CNC工具機之NURBS插值器速度控制規劃

Abstract

隨著加工工件的複雜化，以及自由曲線曲面的廣泛使用，傳統CNC工具機以直線與圓弧來近似產生刀具路徑會產生大量短線短、傳輸量過大、速度不連續及機台震動等缺點，這些並不符合高精高速加工的需求；此外NURBS ( Non-Uniform Rational B-Spline)在CAD/CAM/CAE上已是標準的設計與資料交換格式，而且使用NURBS可以消除上述的缺點，故能接收NURBS-code的CNC工具機已成為未來發展的趨勢。 由於工具機進行加工時除了考量加工工件的品質外，也必須考量機台的動態性能，因此良好的速度規劃可以使工具機滿足機台之加速度、急衝度限制，避免機台產生震動的情形，而且可以達到精準的定位，甚至改善加工工件的表面精度，故本論文的目的為針對CNC工具機之NURBS加工發展出一套速度規劃理論，使其可以滿足上述之條件。 首先，本論文在off-line時針對NURBS曲線作一次掃描，找出曲線上曲率較大之點以及C0連續之點(稱為分段點)，依據弦誤差限制、向心加速度限制、向心急衝度限制與分軸速度差限制求出該分段點的適當進給速率，並且依據數值積分之方法─Simpson’s rule─估算兩鄰近分段點間(稱為NURBS block)的曲線長度；接著由掃描之結果，採用Sine–curve來做速度規劃，並使其滿足切線加速度與切線急衝之度限制；由於在off-line時已建立滿足上述限制條件的速度曲線，故在on-line時僅需依據速度命令，便可由插值演算法─PCI法─得到空間位置命令以輸出給伺服迴路，其計算上相當簡單且迅速，可以滿足加工的即時性。 最後，本論文以三條自由曲線進行電腦模擬並驗證其可行性，由模擬的結果可知，弦誤差、分軸速度、分軸加速度和分軸急衝度等加工性能指標皆能滿足加工之限制條件。

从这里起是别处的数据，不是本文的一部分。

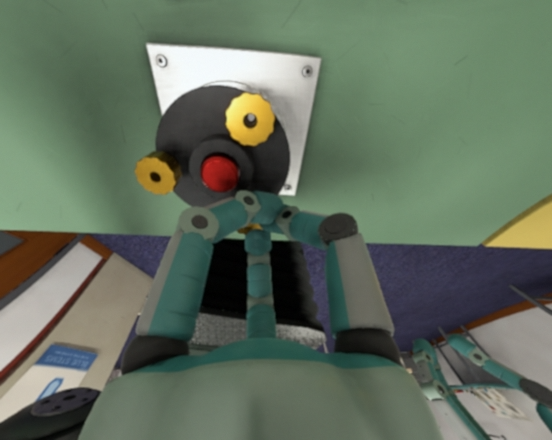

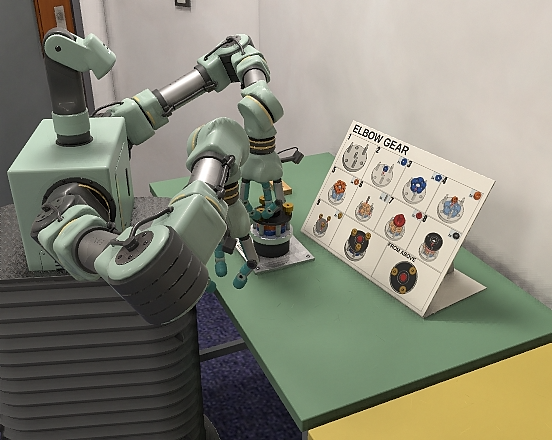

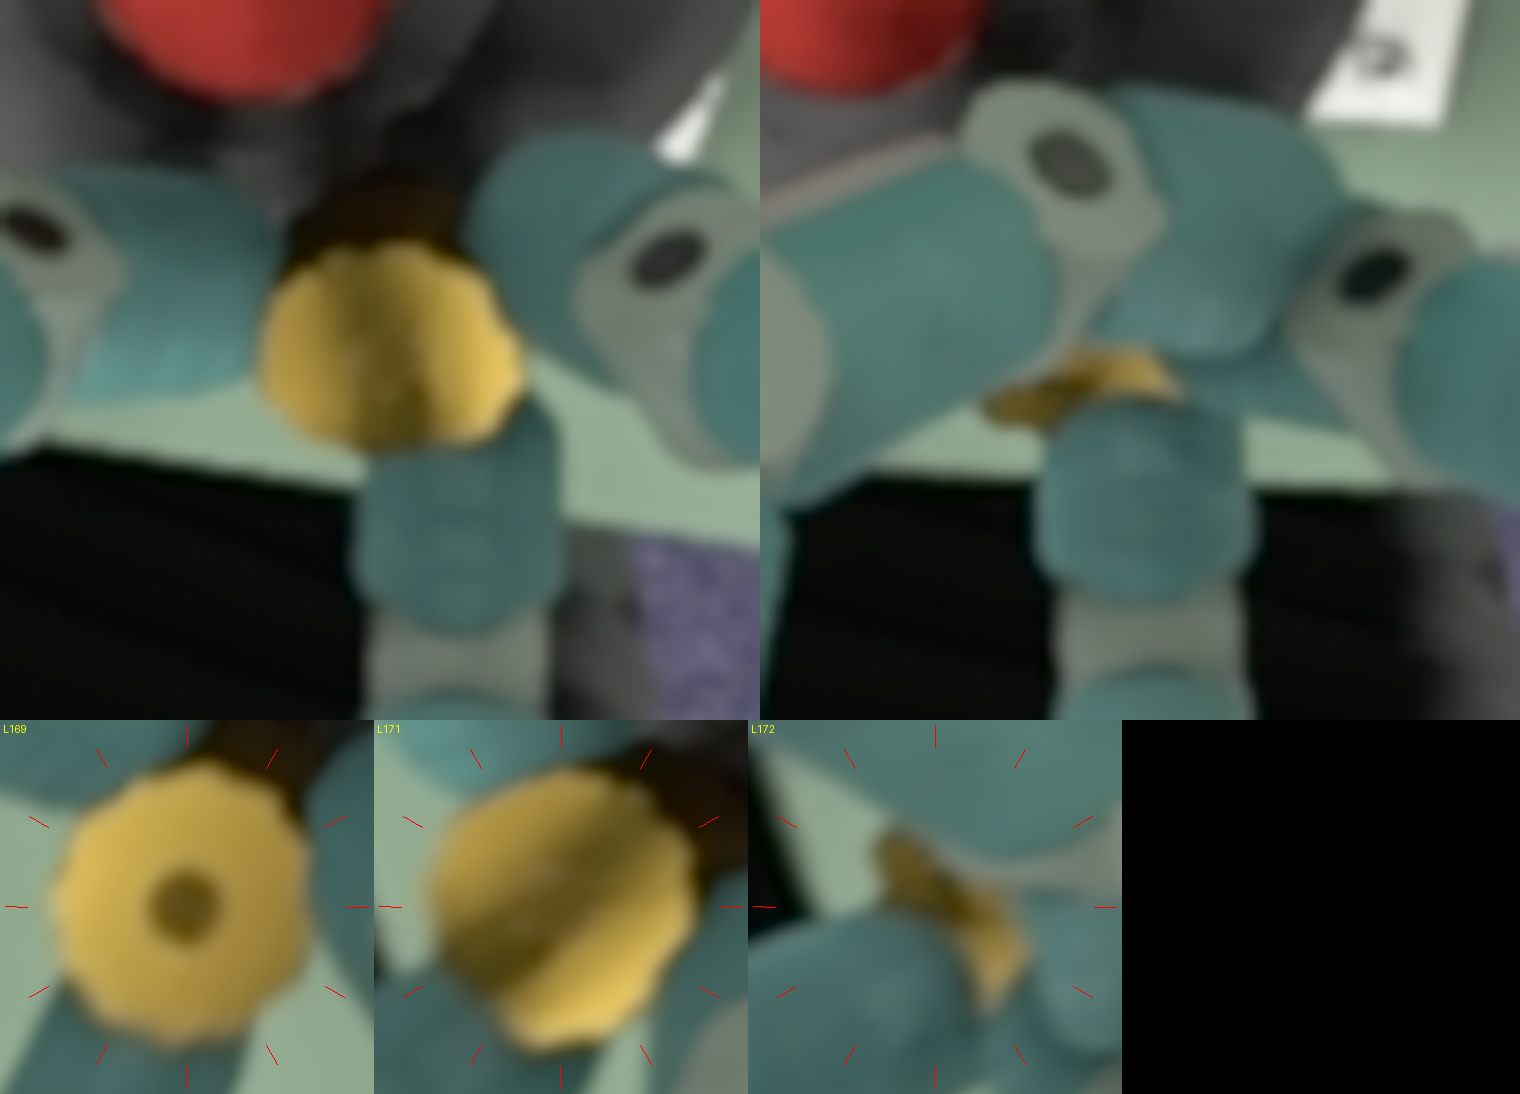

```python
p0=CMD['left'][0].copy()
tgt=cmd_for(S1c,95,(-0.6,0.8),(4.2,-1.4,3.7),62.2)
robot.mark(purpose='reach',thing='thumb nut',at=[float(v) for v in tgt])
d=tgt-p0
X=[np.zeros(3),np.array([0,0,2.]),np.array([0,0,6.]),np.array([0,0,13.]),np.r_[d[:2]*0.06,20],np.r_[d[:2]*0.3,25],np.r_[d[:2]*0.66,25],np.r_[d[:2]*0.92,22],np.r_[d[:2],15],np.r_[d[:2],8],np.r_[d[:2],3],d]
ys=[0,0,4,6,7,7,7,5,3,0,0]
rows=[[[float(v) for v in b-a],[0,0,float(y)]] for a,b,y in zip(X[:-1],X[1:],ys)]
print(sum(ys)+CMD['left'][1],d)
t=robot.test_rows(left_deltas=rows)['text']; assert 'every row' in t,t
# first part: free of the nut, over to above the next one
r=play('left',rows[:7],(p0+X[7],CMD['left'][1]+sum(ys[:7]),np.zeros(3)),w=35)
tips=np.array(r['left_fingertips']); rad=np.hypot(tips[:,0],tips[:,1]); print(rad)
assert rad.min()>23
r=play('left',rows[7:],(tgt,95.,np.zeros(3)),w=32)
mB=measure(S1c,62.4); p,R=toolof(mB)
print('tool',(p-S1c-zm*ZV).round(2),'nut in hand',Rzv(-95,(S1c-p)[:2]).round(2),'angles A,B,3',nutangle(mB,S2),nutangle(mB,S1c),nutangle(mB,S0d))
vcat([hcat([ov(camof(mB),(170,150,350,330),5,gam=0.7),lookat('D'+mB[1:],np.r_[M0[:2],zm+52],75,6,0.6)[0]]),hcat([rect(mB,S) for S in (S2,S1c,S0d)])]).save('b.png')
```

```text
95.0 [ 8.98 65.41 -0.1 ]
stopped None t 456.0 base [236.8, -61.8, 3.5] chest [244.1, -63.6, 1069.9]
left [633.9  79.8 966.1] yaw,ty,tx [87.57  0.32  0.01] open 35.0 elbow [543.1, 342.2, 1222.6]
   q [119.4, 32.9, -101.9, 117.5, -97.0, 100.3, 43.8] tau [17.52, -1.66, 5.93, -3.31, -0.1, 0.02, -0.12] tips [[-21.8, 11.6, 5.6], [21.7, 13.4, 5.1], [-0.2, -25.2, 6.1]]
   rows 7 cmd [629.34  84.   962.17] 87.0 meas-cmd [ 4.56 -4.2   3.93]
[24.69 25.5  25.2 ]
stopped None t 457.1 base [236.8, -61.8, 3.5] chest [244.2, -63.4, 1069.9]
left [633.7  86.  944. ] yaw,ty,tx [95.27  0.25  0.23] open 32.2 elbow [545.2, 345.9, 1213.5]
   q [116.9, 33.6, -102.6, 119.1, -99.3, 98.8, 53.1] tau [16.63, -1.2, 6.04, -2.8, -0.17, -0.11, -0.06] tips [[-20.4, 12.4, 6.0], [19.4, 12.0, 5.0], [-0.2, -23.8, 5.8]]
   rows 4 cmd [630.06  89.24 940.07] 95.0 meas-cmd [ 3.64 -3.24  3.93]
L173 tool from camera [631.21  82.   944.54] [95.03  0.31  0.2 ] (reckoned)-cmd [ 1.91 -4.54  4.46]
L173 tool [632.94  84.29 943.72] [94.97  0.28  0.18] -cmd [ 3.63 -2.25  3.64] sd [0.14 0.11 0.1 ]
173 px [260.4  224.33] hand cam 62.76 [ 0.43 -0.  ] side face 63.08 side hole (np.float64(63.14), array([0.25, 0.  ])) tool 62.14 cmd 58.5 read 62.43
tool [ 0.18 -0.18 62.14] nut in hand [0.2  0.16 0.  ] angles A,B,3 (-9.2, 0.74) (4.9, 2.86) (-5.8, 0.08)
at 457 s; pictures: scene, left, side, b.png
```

The feedrate is one of the most important factors to machining efficiency and quality. The feedrate scheduling of CNC machining must consider not only chord error but also acceleration and jerk limitation. In this regard, this paper propose a method to construct a velocity profile constrained by desired chord error, max acceleration and jerk limitation, so that one can easily get the needed feedrate at any moment. First, scanning the NURBS curve in the off-line and finding out the points of large curvature and C0 continuity (named as breakpoint) is performed. Then, the suitable feedrate at breakpoints in accordance with chord error limitation, normal acceleration and normal jerk limitation is evaluated. And, the length between two adjacent breakpoints (named as NURBS block) is estimated by using Simpson’s rule of numerical integration. Second, the velocity profile is constructed by using the result of NURBS curve scanning and satisfied the tangent acceleration and jerk limitation. Because of the erection of the velocity profile in the off-line, the position command of servo loop is just generated by interpolator according to the desired feedrate command in the on-line. It is simple and efficient that the calculation for interpolation and curve point generation is extremely, as well as the immediateness for CNC machining can be achieved. Finally, in this paper three free-form NURBS curve is applied to simulation and verification the feasibility of theory. From the result of simulation, the chord error and the velocity component, acceleration component and jerk component on the x- and y-axis of the interpolated data are all satisfied the limitations of CNC machining.